Dabei hatten Menschen, welche in Ischgl die VIP-Skipässe verteilen, uns schon längst verraten, dass zwei Kerle der Band am Freitag heimlich Skifahren (sagten die einen) bzw. Snowboarden (behaupteten die anderen) waren. Wer flunkert da? Ehrlich gesagt schenken wir unseren Ischglern Gewährsmännern größeres Vertrauen. Schließlich existierte ein untrügliches Zeichen dafür, dass ein paar der Nickelback-Boys tatsächlich downhill gezischt waren: das immer noch vorhandene Glitzern in ihren Augen am Samstagmittag!

Denn dieses verräterische Mal trugen nicht nur sie, sondern sämtliche Menschen, die am Wochenende in Ischgl carvten oder wedelten: Weil man sich in einer Art Winterwunderland bewegte – Schnee, Hänge und Präparierung der allerfeinsten Art! Wobei bereits rund 80 % der insgesamt 218 Pisten-km geöffnet waren. Am 20. Dezember kommen 3 000 weitere Meter hinzu – wenn die brandneue Piz Val Gronda E5-Pendelbahn eröffnet wird, die zugleich einige exzellente und bisher nur Insidern vorbehaltene Freeride-Runs offenbaren soll.
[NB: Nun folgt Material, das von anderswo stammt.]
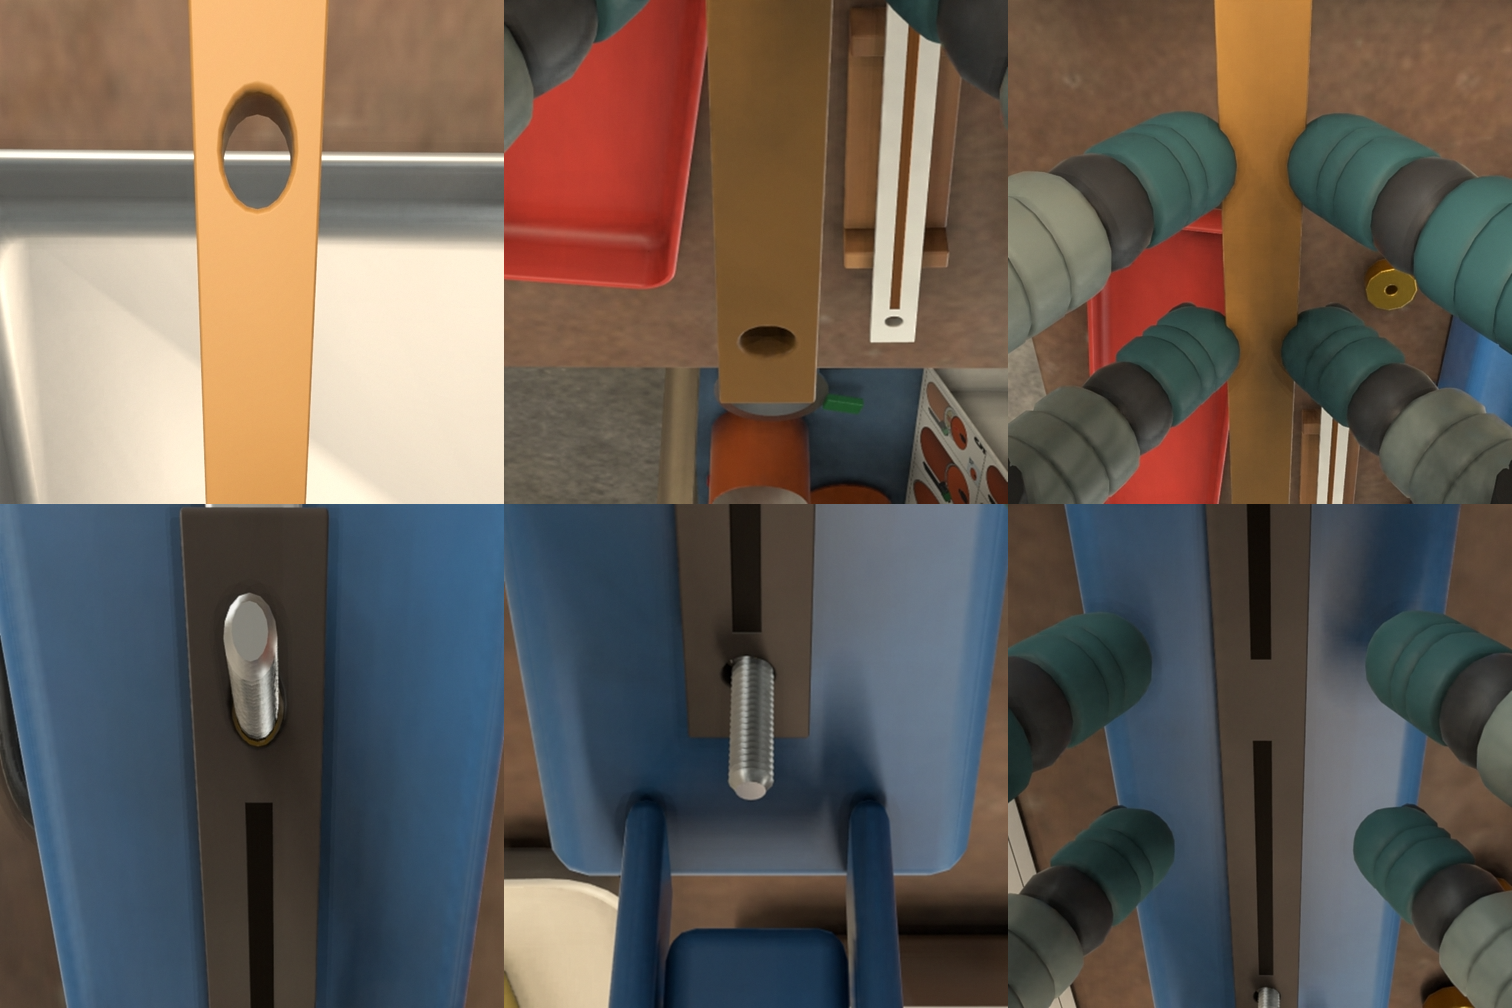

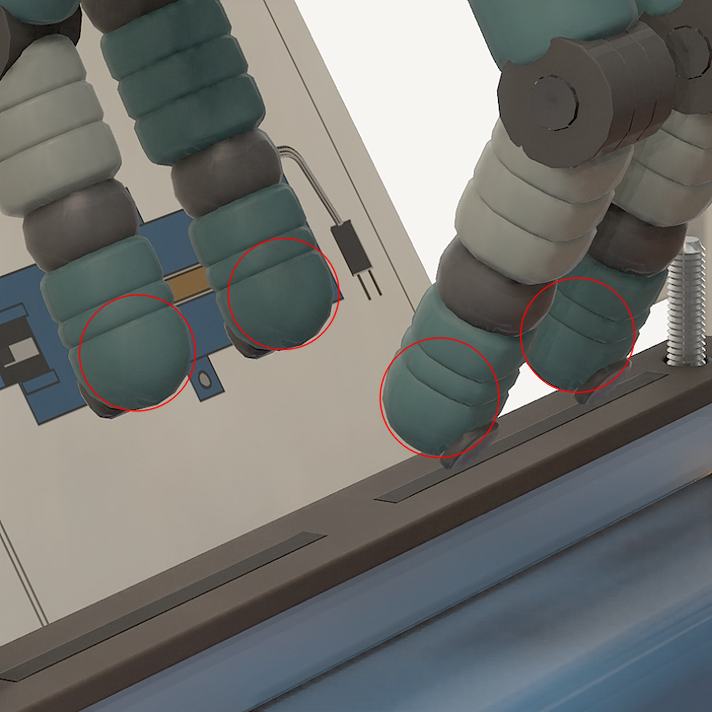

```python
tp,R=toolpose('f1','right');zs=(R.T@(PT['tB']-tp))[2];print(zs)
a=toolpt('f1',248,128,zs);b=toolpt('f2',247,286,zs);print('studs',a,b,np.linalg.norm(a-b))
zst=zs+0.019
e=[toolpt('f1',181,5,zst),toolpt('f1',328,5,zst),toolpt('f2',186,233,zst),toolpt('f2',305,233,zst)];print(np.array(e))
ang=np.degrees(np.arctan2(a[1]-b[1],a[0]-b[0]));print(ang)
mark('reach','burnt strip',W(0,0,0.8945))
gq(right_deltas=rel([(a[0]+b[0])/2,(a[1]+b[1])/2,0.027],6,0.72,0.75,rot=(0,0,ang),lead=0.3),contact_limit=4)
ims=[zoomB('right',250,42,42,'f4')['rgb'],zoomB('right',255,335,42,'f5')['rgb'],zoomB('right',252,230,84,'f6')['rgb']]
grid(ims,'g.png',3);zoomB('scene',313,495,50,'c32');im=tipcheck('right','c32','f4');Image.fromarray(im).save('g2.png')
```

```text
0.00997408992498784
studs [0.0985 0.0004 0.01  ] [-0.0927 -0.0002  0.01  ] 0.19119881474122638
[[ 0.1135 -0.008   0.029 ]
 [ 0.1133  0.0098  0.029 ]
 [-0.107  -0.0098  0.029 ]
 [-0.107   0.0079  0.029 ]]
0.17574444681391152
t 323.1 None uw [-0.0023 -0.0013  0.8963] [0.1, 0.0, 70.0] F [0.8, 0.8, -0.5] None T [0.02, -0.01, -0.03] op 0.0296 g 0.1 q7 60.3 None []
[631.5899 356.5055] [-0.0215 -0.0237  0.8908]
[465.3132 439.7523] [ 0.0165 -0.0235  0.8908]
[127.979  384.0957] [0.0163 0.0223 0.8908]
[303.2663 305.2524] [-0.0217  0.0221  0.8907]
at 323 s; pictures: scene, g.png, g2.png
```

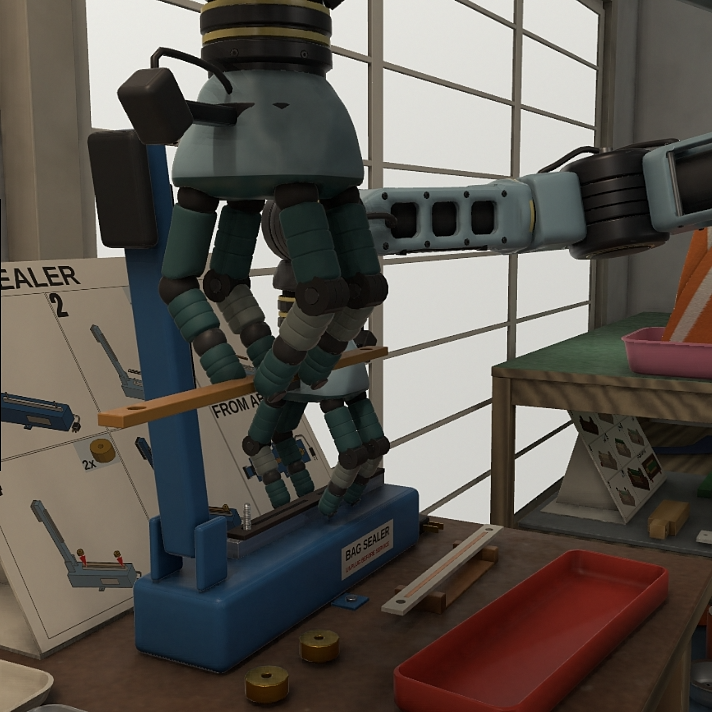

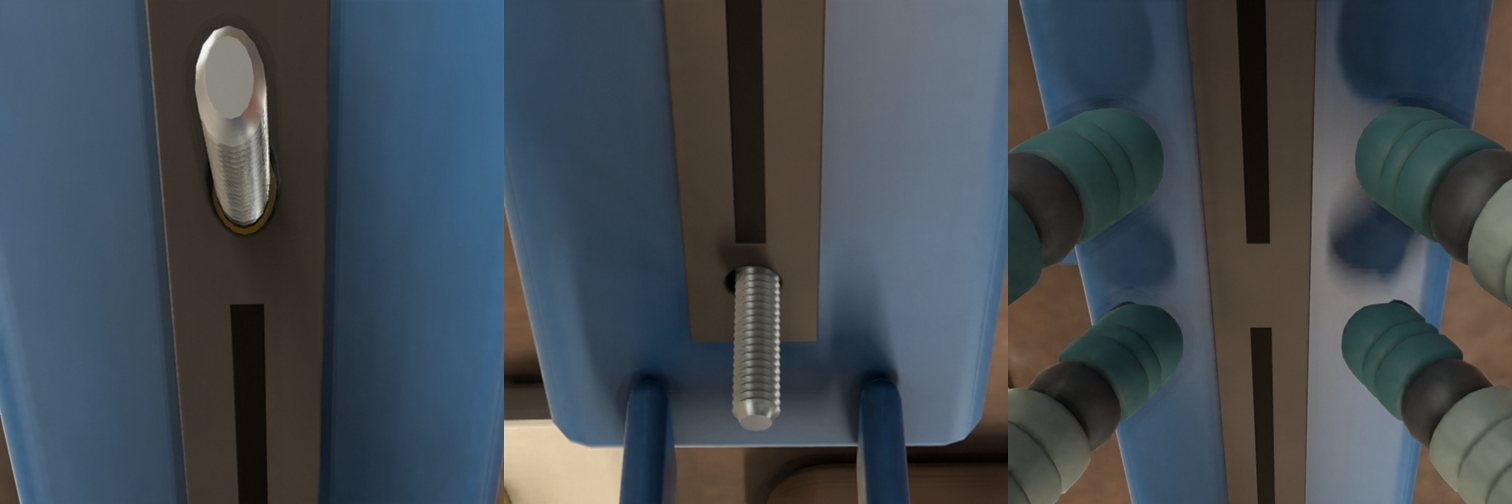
Der Name Nickelback rührt daher, dass Band-Boss Chad Kroeger (39 Jahre, im bisherigen Leben 28 Tage in Gefängnissen verbracht) einst bei Starbucks arbeitete und an der Kasse jeweils „Here’s your Nickel back! („Hier ist Ihr Nickel“, ein 5 Cent-Stück, „zurück!“) brüllte. Eine Rückgabe mehrerer Nickels würde man sich auch in Ischgl wünschen – angesichts des Skipass-Preises von 43,50 Euro. Am Samstag freilich war die Tageskarte jeden Nickel wert. Erstens wegen der unbändigen Super-Skifahr-Verhältnisse. Und zweitens – weil in diesem Ticket bereits der Eintritt in das Konzert inbegriffen war. Am 3. Mail folgt das nächste. Angeblich soll Robbie Williams kommen. Der muss mehr auf die Stimme als auf die Hände achten.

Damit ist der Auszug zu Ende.